In declaring a Constitution blind to race, the court erased the historical origins of the 14th Amendment, which was never intended as a neutral or colorblind mandate. The amendment, passed only a year after the 13th Amendment abolished slavery, was part of a broader “color-conscious” effort by Reconstruction-era lawmakers to dismantle the steep racial hierarchy and racial violence entrenched by slavery. The Supreme Court’s denial of the history and the original meaning of the 14th Amendment was made all the more ironic by the court’s loud embrace of history in other contexts—most infamously, perhaps, in its new conceptualization of substantive due process rights, and the constitutional protections for deeply personal decisions about family and bodily autonomy. The right to abortion was struck down in Dobbs, for example, because it was not part of the “history and tradition” of the country.
This uneven invocation of history gives the court license to carry out exactly what originalism purports to eradicate: the constitutionalization of ideology. The conservative majority’s cherry-picking of “history and tradition” allows it to invoke tradition to undermine progress it dislikes—like reproductive justice, gun control, or voting rights—while discarding the histories that don’t align with its ideology, like our nation’s fraught and noble tradition of fighting against the legacy of slavery and racial exclusion.
Two years ago, in Students for Fair Admissions v. Harvard, a different group of aggrieved students and conservative legal strategists successfully ended affirmative action in Harvard’s admissions program using an ahistorical approach to equality doctrine. Now, FASORP is trying to expand that victory by using this new colorblind reading of the Constitution to attack the diversity efforts of Harvard’s flagship journal. Its lawsuits show a new and dangerous endpoint to the project of tearing equality doctrine away from the histories that formed it. FASORP’s supposed legal complaints provide a forum with which to baselessly assert the superiority of white male candidates while launching sweeping, often personal attacks on Black female scholars—juxtaposing their alleged deficiencies with reverent depictions of white men. In this way, FASORP transforms the foundational anti-racism legislation of the Civil Rights Movement and the Reconstruction eras into tools with which to harass minority faculty and students.

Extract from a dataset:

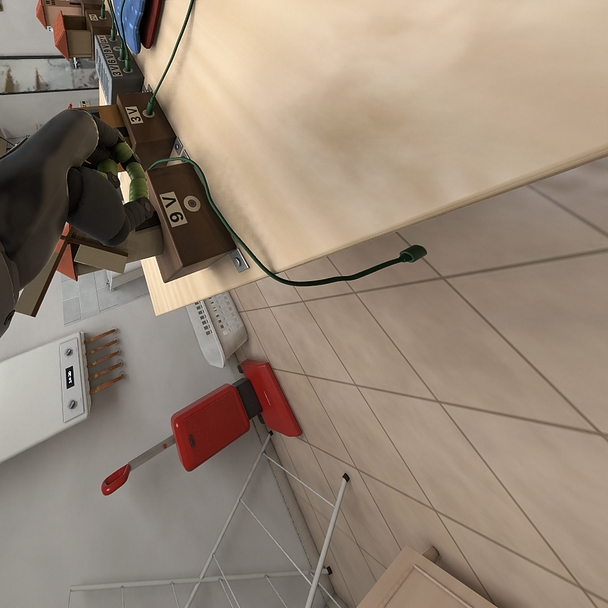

It seems inevitable that FASORP will bring its dangerous form of racial harassment to the battered doors of Harvard Law School. Putting aside the tangled normative arguments around affirmative action programs, courts cannot permit civil rights law as a vehicle of racial harassment under the guise of “injuries” to white men. Even a colorblind reading of the Constitution, which shows no particular solicitude to the victims of racism, should not be used to empower its perpetrators.